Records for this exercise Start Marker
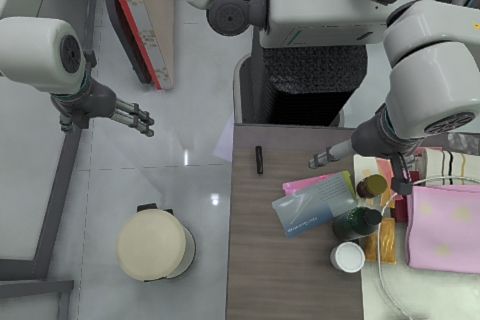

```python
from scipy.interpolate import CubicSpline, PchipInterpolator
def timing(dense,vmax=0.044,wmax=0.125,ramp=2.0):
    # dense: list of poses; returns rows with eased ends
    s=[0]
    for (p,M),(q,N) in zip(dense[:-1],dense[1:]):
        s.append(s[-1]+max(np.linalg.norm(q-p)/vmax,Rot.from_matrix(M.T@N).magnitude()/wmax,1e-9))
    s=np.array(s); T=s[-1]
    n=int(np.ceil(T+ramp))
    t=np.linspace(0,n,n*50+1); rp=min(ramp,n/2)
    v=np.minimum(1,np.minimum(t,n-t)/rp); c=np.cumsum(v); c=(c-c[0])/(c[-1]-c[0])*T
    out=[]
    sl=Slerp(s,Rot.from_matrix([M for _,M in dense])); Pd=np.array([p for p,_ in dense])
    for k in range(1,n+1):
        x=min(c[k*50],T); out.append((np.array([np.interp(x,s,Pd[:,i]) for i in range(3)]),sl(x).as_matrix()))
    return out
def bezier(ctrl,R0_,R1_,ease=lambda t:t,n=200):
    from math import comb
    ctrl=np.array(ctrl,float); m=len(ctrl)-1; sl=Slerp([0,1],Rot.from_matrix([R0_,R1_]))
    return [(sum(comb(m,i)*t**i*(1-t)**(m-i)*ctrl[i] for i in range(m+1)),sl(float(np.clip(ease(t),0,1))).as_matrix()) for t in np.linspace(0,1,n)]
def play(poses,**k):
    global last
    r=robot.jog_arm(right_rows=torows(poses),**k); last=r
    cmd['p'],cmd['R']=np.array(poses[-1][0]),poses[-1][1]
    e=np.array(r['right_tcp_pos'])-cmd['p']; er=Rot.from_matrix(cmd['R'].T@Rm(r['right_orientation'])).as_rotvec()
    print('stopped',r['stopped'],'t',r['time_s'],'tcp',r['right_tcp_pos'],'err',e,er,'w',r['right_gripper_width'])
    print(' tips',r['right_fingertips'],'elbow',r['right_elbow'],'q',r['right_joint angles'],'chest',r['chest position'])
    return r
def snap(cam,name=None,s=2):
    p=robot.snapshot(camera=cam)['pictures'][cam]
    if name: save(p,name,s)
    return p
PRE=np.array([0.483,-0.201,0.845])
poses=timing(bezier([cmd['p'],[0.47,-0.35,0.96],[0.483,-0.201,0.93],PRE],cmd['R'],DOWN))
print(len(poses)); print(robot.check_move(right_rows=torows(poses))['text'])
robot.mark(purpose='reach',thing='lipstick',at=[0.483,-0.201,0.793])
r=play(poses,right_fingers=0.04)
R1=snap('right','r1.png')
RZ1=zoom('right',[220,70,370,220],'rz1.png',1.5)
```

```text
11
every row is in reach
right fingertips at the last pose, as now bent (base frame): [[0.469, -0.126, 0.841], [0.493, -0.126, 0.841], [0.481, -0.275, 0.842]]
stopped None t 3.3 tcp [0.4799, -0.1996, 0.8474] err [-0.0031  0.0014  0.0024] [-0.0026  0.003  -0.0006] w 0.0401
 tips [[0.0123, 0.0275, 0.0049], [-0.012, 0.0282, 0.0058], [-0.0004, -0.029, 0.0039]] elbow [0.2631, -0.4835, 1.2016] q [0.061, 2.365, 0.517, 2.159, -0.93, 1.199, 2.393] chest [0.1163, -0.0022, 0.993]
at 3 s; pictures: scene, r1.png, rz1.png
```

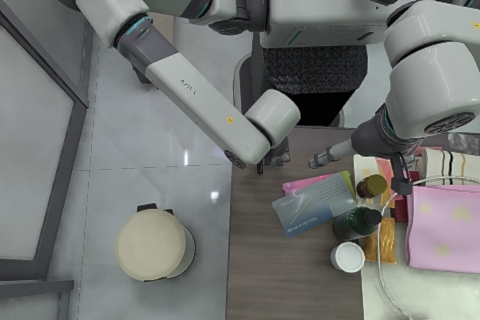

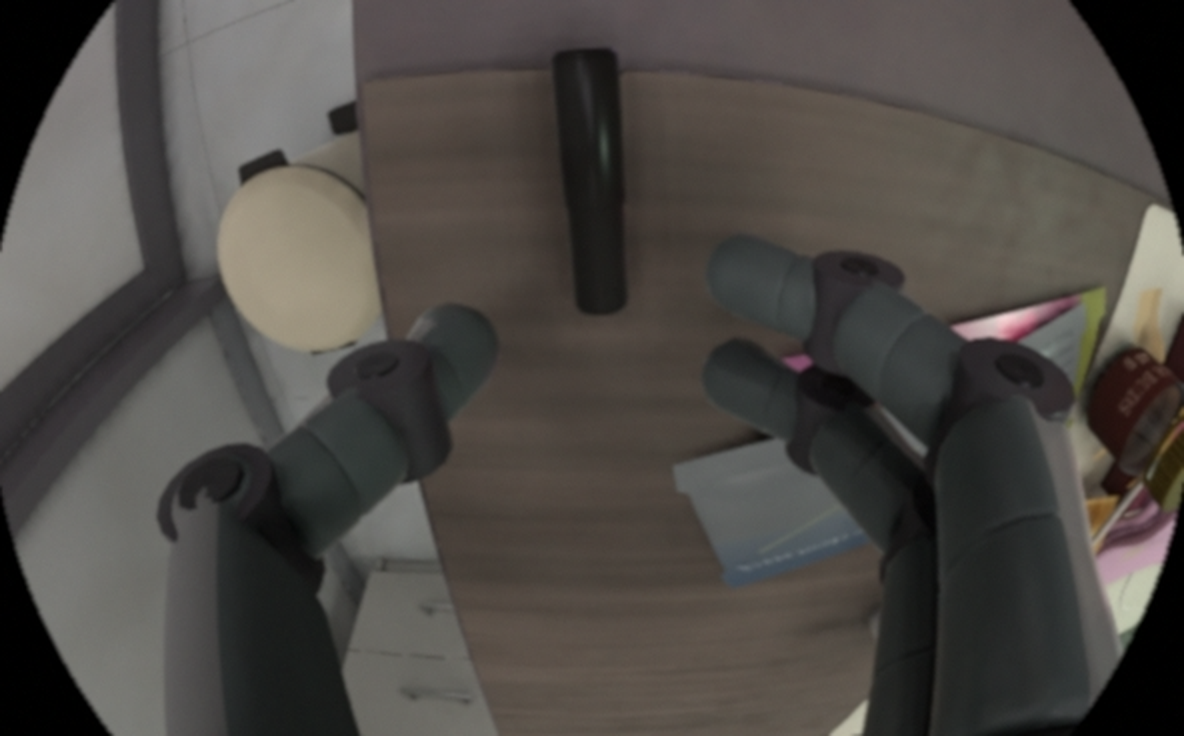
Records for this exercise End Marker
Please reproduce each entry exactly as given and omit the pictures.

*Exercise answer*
```python
from scipy.interpolate import CubicSpline, PchipInterpolator
def timing(dense,vmax=0.044,wmax=0.125,ramp=2.0):
    # dense: list of poses; returns rows with eased ends
    s=[0]
    for (p,M),(q,N) in zip(dense[:-1],dense[1:]):
        s.append(s[-1]+max(np.linalg.norm(q-p)/vmax,Rot.from_matrix(M.T@N).magnitude()/wmax,1e-9))
    s=np.array(s); T=s[-1]
    n=int(np.ceil(T+ramp))
    t=np.linspace(0,n,n*50+1); rp=min(ramp,n/2)
    v=np.minimum(1,np.minimum(t,n-t)/rp); c=np.cumsum(v); c=(c-c[0])/(c[-1]-c[0])*T
    out=[]
    sl=Slerp(s,Rot.from_matrix([M for _,M in dense])); Pd=np.array([p for p,_ in dense])
    for k in range(1,n+1):
        x=min(c[k*50],T); out.append((np.array([np.interp(x,s,Pd[:,i]) for i in range(3)]),sl(x).as_matrix()))
    return out
def bezier(ctrl,R0_,R1_,ease=lambda t:t,n=200):
    from math import comb
    ctrl=np.array(ctrl,float); m=len(ctrl)-1; sl=Slerp([0,1],Rot.from_matrix([R0_,R1_]))
    return [(sum(comb(m,i)*t**i*(1-t)**(m-i)*ctrl[i] for i in range(m+1)),sl(float(np.clip(ease(t),0,1))).as_matrix()) for t in np.linspace(0,1,n)]
def play(poses,**k):
    global last
    r=robot.jog_arm(right_rows=torows(poses),**k); last=r
    cmd['p'],cmd['R']=np.array(poses[-1][0]),poses[-1][1]
    e=np.array(r['right_tcp_pos'])-cmd['p']; er=Rot.from_matrix(cmd['R'].T@Rm(r['right_orientation'])).as_rotvec()
    print('stopped',r['stopped'],'t',r['time_s'],'tcp',r['right_tcp_pos'],'err',e,er,'w',r['right_gripper_width'])
    print(' tips',r['right_fingertips'],'elbow',r['right_elbow'],'q',r['right_joint angles'],'chest',r['chest position'])
    return r
def snap(cam,name=None,s=2):
    p=robot.snapshot(camera=cam)['pictures'][cam]
    if name: save(p,name,s)
    return p
PRE=np.array([0.483,-0.201,0.845])
poses=timing(bezier([cmd['p'],[0.47,-0.35,0.96],[0.483,-0.201,0.93],PRE],cmd['R'],DOWN))
print(len(poses)); print(robot.check_move(right_rows=torows(poses))['text'])
robot.mark(purpose='reach',thing='lipstick',at=[0.483,-0.201,0.793])
r=play(poses,right_fingers=0.04)
R1=snap('right','r1.png')
RZ1=zoom('right',[220,70,370,220],'rz1.png',1.5)
```

```text
11
every row is in reach
right fingertips at the last pose, as now bent (base frame): [[0.469, -0.126, 0.841], [0.493, -0.126, 0.841], [0.481, -0.275, 0.842]]
stopped None t 3.3 tcp [0.4799, -0.1996, 0.8474] err [-0.0031  0.0014  0.0024] [-0.0026  0.003  -0.0006] w 0.0401
 tips [[0.0123, 0.0275, 0.0049], [-0.012, 0.0282, 0.0058], [-0.0004, -0.029, 0.0039]] elbow [0.2631, -0.4835, 1.2016] q [0.061, 2.365, 0.517, 2.159, -0.93, 1.199, 2.393] chest [0.1163, -0.0022, 0.993]
at 3 s; pictures: scene, r1.png, rz1.png
```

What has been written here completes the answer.